On the occasion of the Virginia Museum of Fine Art exhibition and Aperture publication of Elegy, artist Dawoud Bey and curator/scholar Antawan I. Byrd will engage in a conversation about the ways in which Bey has reimagined photography’s capacity for considering and evoking the now invisible history of the Black presence in the American landscape.

Free and Open to All. Book signing to follow program

Elegy brings together Bey’s three landscape series to date—Night Coming Tenderly, Black (2017); In This Here Place (2021); and Stony the Road (2023)—elucidating the deep historical memory still embedded in the geography of the United States. Bey takes viewers to the historic Richmond Slave Trail in Virginia, where Africans were marched into the initial experience of enslavement; to the plantations of Louisiana, where they labored; and through the landscape of the Underground Railroad in Ohio, where fugitives sought self-emancipation via Lake Erie and Canada.
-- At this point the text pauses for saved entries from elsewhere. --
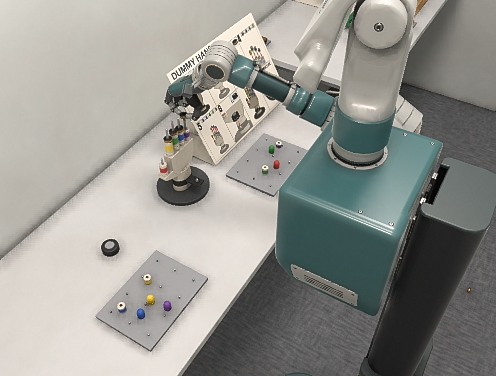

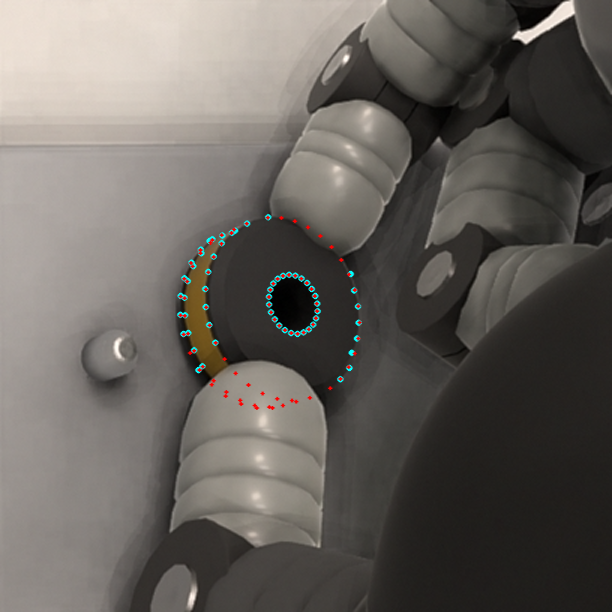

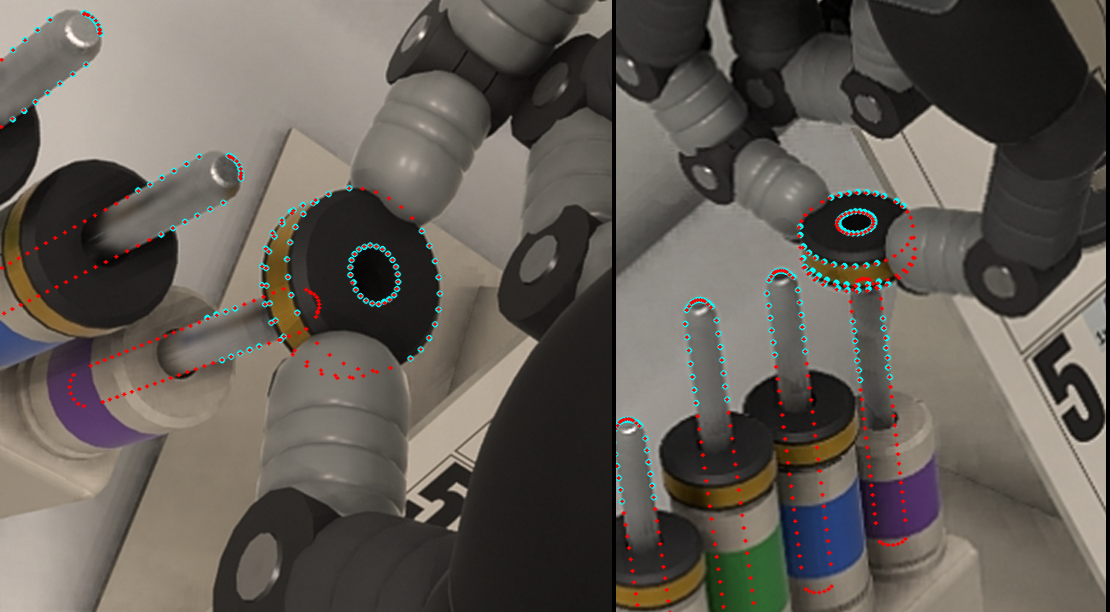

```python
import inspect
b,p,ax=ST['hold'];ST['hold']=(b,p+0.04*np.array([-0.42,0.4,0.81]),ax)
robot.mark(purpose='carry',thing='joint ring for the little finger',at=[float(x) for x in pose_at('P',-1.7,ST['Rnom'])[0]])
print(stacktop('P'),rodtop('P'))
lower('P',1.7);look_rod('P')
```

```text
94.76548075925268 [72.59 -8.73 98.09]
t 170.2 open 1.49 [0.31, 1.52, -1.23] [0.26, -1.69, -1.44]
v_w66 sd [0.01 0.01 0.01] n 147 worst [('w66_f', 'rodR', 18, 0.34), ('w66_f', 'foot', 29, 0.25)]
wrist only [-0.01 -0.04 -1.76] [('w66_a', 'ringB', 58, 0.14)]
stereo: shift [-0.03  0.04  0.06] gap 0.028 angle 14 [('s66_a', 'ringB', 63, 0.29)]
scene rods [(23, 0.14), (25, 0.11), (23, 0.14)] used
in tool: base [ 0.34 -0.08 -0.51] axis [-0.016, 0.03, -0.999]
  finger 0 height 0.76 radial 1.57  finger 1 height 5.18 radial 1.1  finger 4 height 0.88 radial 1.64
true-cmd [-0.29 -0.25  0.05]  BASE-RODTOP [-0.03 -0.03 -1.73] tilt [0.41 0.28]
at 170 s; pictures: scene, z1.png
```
By interweaving these bodies of work into an elegy in three movements, Bey doesn’t merely evoke history, he reimagines it through images that challenge viewers to revisit the landscapes of this country’s troubled past.

Elegy continues at the Virginia Museum of Fine Arts through February 25th. The catalogue for the exhibition was co-published by Aperture and the Virginia Museum of Fine Arts.

Dawoud Bey is an artist and MacArthur Fellow whose work examines the Black past and present. His photographs and film installations have been exhibited widely in museums and galleries throughout the United States and Europe. His work has been the subject of three major museum retrospectives, most recently Dawoud Bey: An American Project organized by the San Francisco Museum of Modern Art and the Whitney Museum of American Art.

Antawan I. Byrd is an art historian and curator. He is an assistant professor of art history at Northwestern University and an associate curator of photography and media at the Art Institute of Chicago. As a curator, Byrd has extensive experience collaborating with living artists and interpreting historical collections at institutions ranging from independent art spaces to encyclopedic museums. As an associate curator of photography and media at the Art Institute of Chicago, Byrd recently co-edited the Art Institute of Chicago Field Guide to Photography and Media (2023).